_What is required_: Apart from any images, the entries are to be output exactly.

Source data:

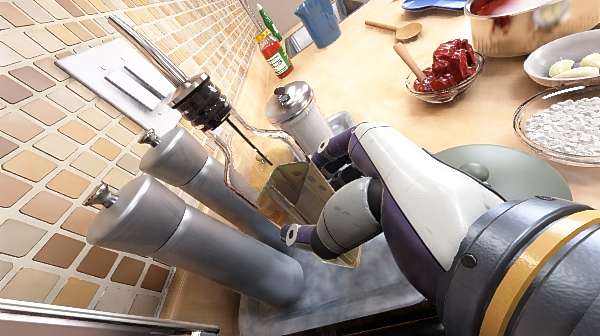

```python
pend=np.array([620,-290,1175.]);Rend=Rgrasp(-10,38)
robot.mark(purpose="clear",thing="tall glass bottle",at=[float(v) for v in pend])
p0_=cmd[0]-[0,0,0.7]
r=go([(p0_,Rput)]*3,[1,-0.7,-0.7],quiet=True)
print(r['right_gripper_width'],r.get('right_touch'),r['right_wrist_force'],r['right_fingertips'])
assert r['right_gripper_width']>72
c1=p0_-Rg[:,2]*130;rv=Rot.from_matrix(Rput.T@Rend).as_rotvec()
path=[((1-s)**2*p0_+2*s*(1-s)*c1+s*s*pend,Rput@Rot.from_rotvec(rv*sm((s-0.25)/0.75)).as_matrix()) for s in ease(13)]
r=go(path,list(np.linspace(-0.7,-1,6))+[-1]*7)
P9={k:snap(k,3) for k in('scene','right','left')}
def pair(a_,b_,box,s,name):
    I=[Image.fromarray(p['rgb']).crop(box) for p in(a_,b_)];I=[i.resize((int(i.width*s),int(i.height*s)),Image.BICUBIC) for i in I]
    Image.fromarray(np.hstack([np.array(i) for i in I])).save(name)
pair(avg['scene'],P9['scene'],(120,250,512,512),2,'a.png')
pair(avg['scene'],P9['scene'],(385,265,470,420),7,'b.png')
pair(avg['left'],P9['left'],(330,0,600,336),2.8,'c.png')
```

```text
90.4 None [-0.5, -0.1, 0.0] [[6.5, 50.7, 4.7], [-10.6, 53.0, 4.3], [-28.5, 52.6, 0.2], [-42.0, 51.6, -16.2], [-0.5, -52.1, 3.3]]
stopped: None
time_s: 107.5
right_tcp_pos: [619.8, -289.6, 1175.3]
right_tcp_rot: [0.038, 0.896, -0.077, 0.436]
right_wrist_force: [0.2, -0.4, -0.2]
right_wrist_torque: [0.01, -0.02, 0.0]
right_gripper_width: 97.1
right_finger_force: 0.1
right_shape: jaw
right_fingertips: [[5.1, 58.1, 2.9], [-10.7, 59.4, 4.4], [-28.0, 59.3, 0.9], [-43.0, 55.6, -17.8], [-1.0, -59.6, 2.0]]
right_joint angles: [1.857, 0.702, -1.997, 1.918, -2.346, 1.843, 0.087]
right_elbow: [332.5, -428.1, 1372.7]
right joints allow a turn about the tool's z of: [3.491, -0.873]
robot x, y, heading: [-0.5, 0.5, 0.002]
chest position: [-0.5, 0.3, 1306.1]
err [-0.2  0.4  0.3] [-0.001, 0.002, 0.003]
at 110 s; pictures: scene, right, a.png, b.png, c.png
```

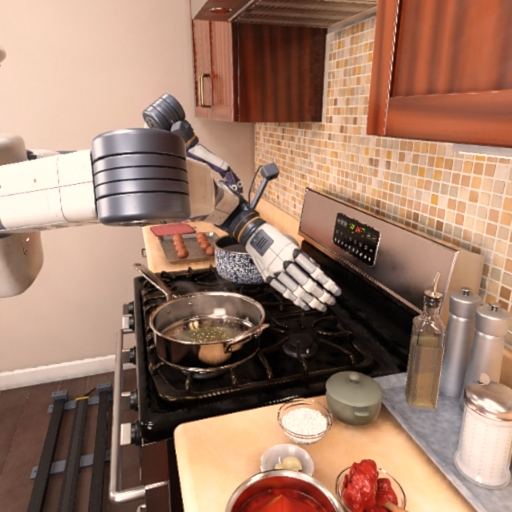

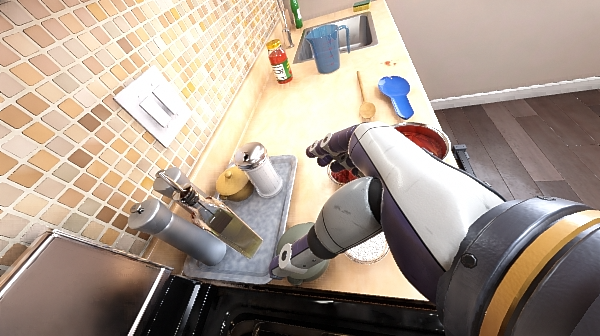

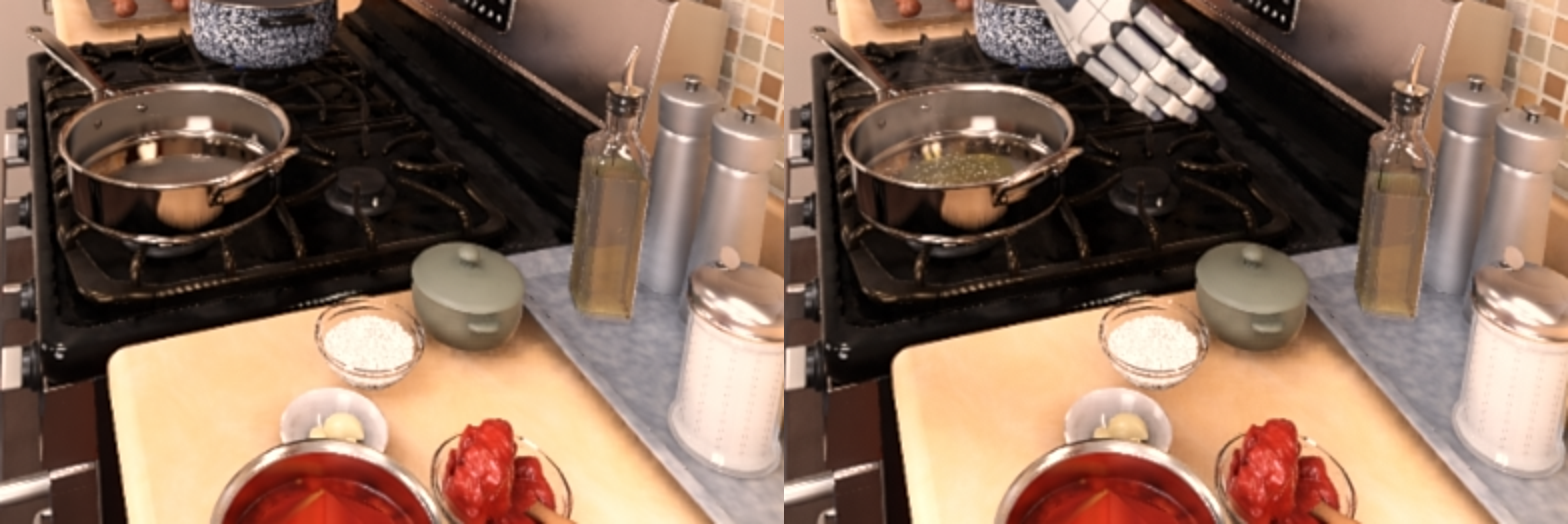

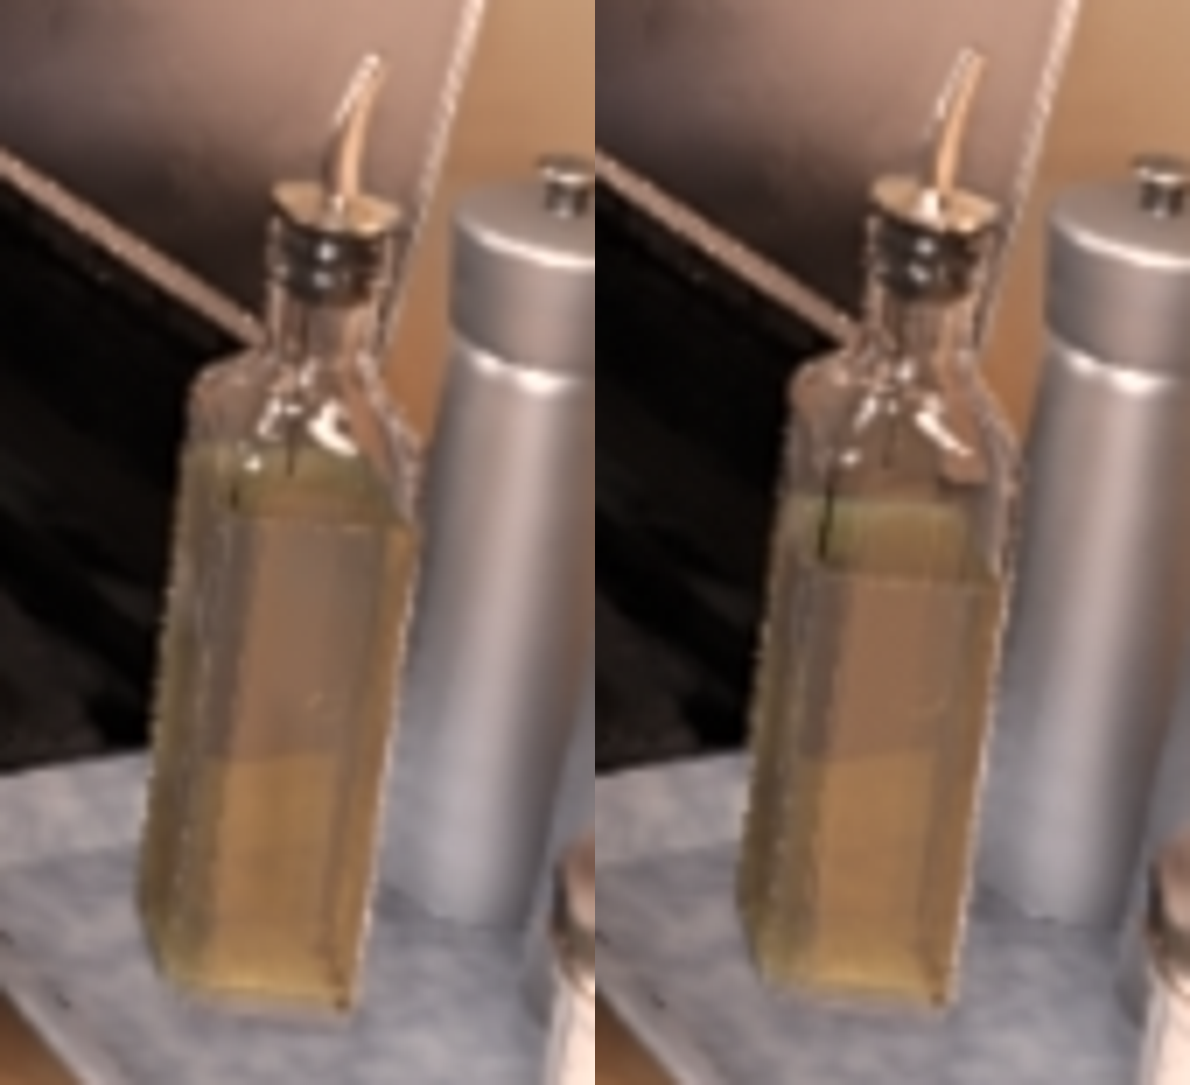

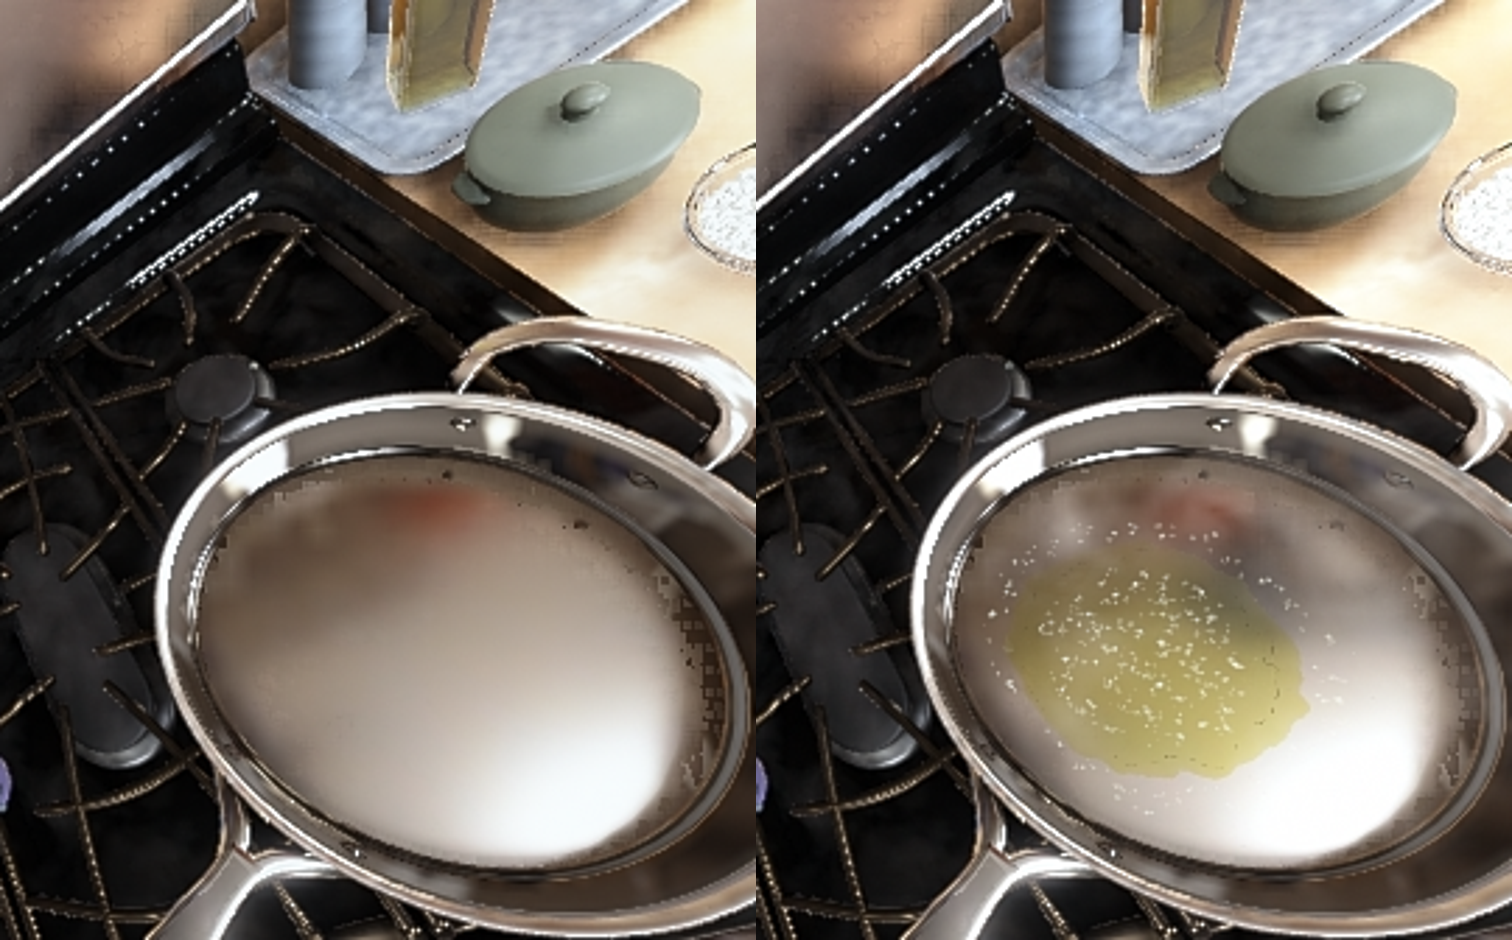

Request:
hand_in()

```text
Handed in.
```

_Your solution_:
```python
pend=np.array([620,-290,1175.]);Rend=Rgrasp(-10,38)
robot.mark(purpose="clear",thing="tall glass bottle",at=[float(v) for v in pend])
p0_=cmd[0]-[0,0,0.7]
r=go([(p0_,Rput)]*3,[1,-0.7,-0.7],quiet=True)
print(r['right_gripper_width'],r.get('right_touch'),r['right_wrist_force'],r['right_fingertips'])
assert r['right_gripper_width']>72
c1=p0_-Rg[:,2]*130;rv=Rot.from_matrix(Rput.T@Rend).as_rotvec()
path=[((1-s)**2*p0_+2*s*(1-s)*c1+s*s*pend,Rput@Rot.from_rotvec(rv*sm((s-0.25)/0.75)).as_matrix()) for s in ease(13)]
r=go(path,list(np.linspace(-0.7,-1,6))+[-1]*7)
P9={k:snap(k,3) for k in('scene','right','left')}
def pair(a_,b_,box,s,name):
    I=[Image.fromarray(p['rgb']).crop(box) for p in(a_,b_)];I=[i.resize((int(i.width*s),int(i.height*s)),Image.BICUBIC) for i in I]
    Image.fromarray(np.hstack([np.array(i) for i in I])).save(name)
pair(avg['scene'],P9['scene'],(120,250,512,512),2,'a.png')
pair(avg['scene'],P9['scene'],(385,265,470,420),7,'b.png')
pair(avg['left'],P9['left'],(330,0,600,336),2.8,'c.png')
```

```text
90.4 None [-0.5, -0.1, 0.0] [[6.5, 50.7, 4.7], [-10.6, 53.0, 4.3], [-28.5, 52.6, 0.2], [-42.0, 51.6, -16.2], [-0.5, -52.1, 3.3]]
stopped: None
time_s: 107.5
right_tcp_pos: [619.8, -289.6, 1175.3]
right_tcp_rot: [0.038, 0.896, -0.077, 0.436]
right_wrist_force: [0.2, -0.4, -0.2]
right_wrist_torque: [0.01, -0.02, 0.0]
right_gripper_width: 97.1
right_finger_force: 0.1
right_shape: jaw
right_fingertips: [[5.1, 58.1, 2.9], [-10.7, 59.4, 4.4], [-28.0, 59.3, 0.9], [-43.0, 55.6, -17.8], [-1.0, -59.6, 2.0]]
right_joint angles: [1.857, 0.702, -1.997, 1.918, -2.346, 1.843, 0.087]
right_elbow: [332.5, -428.1, 1372.7]
right joints allow a turn about the tool's z of: [3.491, -0.873]
robot x, y, heading: [-0.5, 0.5, 0.002]
chest position: [-0.5, 0.3, 1306.1]
err [-0.2  0.4  0.3] [-0.001, 0.002, 0.003]
at 110 s; pictures: scene, right, a.png, b.png, c.png
```






Request:
hand_in()

```text
Handed in.
```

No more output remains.